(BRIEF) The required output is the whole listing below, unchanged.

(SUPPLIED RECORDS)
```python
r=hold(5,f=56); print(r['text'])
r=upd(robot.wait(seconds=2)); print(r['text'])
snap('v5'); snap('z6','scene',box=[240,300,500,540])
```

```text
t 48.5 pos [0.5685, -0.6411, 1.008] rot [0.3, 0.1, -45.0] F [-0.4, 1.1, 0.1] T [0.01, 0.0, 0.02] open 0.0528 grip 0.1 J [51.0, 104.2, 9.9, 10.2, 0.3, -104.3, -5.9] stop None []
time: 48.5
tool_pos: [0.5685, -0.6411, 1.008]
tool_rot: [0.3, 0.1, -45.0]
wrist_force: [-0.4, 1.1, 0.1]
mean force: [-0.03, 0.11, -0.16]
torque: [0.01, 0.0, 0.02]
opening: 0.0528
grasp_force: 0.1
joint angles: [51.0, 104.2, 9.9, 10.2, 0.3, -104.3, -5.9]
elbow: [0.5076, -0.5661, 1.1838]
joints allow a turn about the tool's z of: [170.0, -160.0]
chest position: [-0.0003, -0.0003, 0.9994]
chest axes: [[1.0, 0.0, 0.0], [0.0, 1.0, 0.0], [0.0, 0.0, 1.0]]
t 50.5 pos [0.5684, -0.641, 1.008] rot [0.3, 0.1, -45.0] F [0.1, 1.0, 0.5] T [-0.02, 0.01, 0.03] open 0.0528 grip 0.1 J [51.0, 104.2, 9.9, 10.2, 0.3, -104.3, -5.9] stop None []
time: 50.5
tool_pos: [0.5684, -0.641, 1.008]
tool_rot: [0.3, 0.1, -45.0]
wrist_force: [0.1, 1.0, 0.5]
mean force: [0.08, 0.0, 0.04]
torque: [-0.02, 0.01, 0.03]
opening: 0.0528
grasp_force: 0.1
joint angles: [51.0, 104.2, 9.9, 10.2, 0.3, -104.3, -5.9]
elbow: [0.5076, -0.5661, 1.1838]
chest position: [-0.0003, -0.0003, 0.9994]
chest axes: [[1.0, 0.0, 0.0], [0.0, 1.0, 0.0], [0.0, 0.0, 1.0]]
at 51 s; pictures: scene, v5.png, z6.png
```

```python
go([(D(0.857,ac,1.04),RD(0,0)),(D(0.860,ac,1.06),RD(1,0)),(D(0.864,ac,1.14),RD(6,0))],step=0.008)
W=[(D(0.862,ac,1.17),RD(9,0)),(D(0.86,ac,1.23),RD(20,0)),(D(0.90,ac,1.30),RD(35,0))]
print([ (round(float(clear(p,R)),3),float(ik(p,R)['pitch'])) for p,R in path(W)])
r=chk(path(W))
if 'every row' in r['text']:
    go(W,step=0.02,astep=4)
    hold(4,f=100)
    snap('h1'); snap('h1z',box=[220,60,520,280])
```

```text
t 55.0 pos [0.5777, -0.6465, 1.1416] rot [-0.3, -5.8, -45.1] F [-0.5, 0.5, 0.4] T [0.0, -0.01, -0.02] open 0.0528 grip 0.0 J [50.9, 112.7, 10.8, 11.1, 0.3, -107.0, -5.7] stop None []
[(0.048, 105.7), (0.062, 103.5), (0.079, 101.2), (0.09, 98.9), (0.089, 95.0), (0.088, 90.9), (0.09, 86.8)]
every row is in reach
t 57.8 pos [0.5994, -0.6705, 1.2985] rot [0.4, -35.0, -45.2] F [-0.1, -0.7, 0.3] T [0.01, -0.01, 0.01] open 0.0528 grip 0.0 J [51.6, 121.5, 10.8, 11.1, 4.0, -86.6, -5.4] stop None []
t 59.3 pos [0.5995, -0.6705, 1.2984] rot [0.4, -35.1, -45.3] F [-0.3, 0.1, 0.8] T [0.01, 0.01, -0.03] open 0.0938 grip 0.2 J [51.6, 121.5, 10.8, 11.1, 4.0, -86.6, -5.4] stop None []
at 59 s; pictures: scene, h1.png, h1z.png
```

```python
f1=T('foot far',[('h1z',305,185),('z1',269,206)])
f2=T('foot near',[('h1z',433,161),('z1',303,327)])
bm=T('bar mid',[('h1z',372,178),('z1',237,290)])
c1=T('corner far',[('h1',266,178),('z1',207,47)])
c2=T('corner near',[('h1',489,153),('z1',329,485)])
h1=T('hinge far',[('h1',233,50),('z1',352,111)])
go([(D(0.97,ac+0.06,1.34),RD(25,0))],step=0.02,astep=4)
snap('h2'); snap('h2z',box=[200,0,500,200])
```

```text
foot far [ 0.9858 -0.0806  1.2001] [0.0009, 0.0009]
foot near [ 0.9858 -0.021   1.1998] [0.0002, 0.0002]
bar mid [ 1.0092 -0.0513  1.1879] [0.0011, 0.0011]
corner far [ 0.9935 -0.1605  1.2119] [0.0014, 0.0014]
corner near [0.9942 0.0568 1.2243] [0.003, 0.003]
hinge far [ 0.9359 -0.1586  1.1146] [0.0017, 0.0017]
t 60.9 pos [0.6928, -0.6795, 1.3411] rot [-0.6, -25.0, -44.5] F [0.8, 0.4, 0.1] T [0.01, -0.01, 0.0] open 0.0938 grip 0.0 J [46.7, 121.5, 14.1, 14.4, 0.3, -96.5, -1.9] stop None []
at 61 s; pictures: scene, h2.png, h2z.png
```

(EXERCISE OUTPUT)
```python
r=hold(5,f=56); print(r['text'])
r=upd(robot.wait(seconds=2)); print(r['text'])
snap('v5'); snap('z6','scene',box=[240,300,500,540])
```

```text
t 48.5 pos [0.5685, -0.6411, 1.008] rot [0.3, 0.1, -45.0] F [-0.4, 1.1, 0.1] T [0.01, 0.0, 0.02] open 0.0528 grip 0.1 J [51.0, 104.2, 9.9, 10.2, 0.3, -104.3, -5.9] stop None []
time: 48.5
tool_pos: [0.5685, -0.6411, 1.008]
tool_rot: [0.3, 0.1, -45.0]
wrist_force: [-0.4, 1.1, 0.1]
mean force: [-0.03, 0.11, -0.16]
torque: [0.01, 0.0, 0.02]
opening: 0.0528
grasp_force: 0.1
joint angles: [51.0, 104.2, 9.9, 10.2, 0.3, -104.3, -5.9]
elbow: [0.5076, -0.5661, 1.1838]
joints allow a turn about the tool's z of: [170.0, -160.0]
chest position: [-0.0003, -0.0003, 0.9994]
chest axes: [[1.0, 0.0, 0.0], [0.0, 1.0, 0.0], [0.0, 0.0, 1.0]]
t 50.5 pos [0.5684, -0.641, 1.008] rot [0.3, 0.1, -45.0] F [0.1, 1.0, 0.5] T [-0.02, 0.01, 0.03] open 0.0528 grip 0.1 J [51.0, 104.2, 9.9, 10.2, 0.3, -104.3, -5.9] stop None []
time: 50.5
tool_pos: [0.5684, -0.641, 1.008]
tool_rot: [0.3, 0.1, -45.0]
wrist_force: [0.1, 1.0, 0.5]
mean force: [0.08, 0.0, 0.04]
torque: [-0.02, 0.01, 0.03]
opening: 0.0528
grasp_force: 0.1
joint angles: [51.0, 104.2, 9.9, 10.2, 0.3, -104.3, -5.9]
elbow: [0.5076, -0.5661, 1.1838]
chest position: [-0.0003, -0.0003, 0.9994]
chest axes: [[1.0, 0.0, 0.0], [0.0, 1.0, 0.0], [0.0, 0.0, 1.0]]
at 51 s; pictures: scene, v5.png, z6.png
```

```python
go([(D(0.857,ac,1.04),RD(0,0)),(D(0.860,ac,1.06),RD(1,0)),(D(0.864,ac,1.14),RD(6,0))],step=0.008)
W=[(D(0.862,ac,1.17),RD(9,0)),(D(0.86,ac,1.23),RD(20,0)),(D(0.90,ac,1.30),RD(35,0))]
print([ (round(float(clear(p,R)),3),float(ik(p,R)['pitch'])) for p,R in path(W)])
r=chk(path(W))
if 'every row' in r['text']:
    go(W,step=0.02,astep=4)
    hold(4,f=100)
    snap('h1'); snap('h1z',box=[220,60,520,280])
```

```text
t 55.0 pos [0.5777, -0.6465, 1.1416] rot [-0.3, -5.8, -45.1] F [-0.5, 0.5, 0.4] T [0.0, -0.01, -0.02] open 0.0528 grip 0.0 J [50.9, 112.7, 10.8, 11.1, 0.3, -107.0, -5.7] stop None []
[(0.048, 105.7), (0.062, 103.5), (0.079, 101.2), (0.09, 98.9), (0.089, 95.0), (0.088, 90.9), (0.09, 86.8)]
every row is in reach
t 57.8 pos [0.5994, -0.6705, 1.2985] rot [0.4, -35.0, -45.2] F [-0.1, -0.7, 0.3] T [0.01, -0.01, 0.01] open 0.0528 grip 0.0 J [51.6, 121.5, 10.8, 11.1, 4.0, -86.6, -5.4] stop None []
t 59.3 pos [0.5995, -0.6705, 1.2984] rot [0.4, -35.1, -45.3] F [-0.3, 0.1, 0.8] T [0.01, 0.01, -0.03] open 0.0938 grip 0.2 J [51.6, 121.5, 10.8, 11.1, 4.0, -86.6, -5.4] stop None []
at 59 s; pictures: scene, h1.png, h1z.png
```

```python
f1=T('foot far',[('h1z',305,185),('z1',269,206)])
f2=T('foot near',[('h1z',433,161),('z1',303,327)])
bm=T('bar mid',[('h1z',372,178),('z1',237,290)])
c1=T('corner far',[('h1',266,178),('z1',207,47)])
c2=T('corner near',[('h1',489,153),('z1',329,485)])
h1=T('hinge far',[('h1',233,50),('z1',352,111)])
go([(D(0.97,ac+0.06,1.34),RD(25,0))],step=0.02,astep=4)
snap('h2'); snap('h2z',box=[200,0,500,200])
```

```text
foot far [ 0.9858 -0.0806  1.2001] [0.0009, 0.0009]
foot near [ 0.9858 -0.021   1.1998] [0.0002, 0.0002]
bar mid [ 1.0092 -0.0513  1.1879] [0.0011, 0.0011]
corner far [ 0.9935 -0.1605  1.2119] [0.0014, 0.0014]
corner near [0.9942 0.0568 1.2243] [0.003, 0.003]
hinge far [ 0.9359 -0.1586  1.1146] [0.0017, 0.0017]
t 60.9 pos [0.6928, -0.6795, 1.3411] rot [-0.6, -25.0, -44.5] F [0.8, 0.4, 0.1] T [0.01, -0.01, 0.0] open 0.0938 grip 0.0 J [46.7, 121.5, 14.1, 14.4, 0.3, -96.5, -1.9] stop None []
at 61 s; pictures: scene, h2.png, h2z.png
```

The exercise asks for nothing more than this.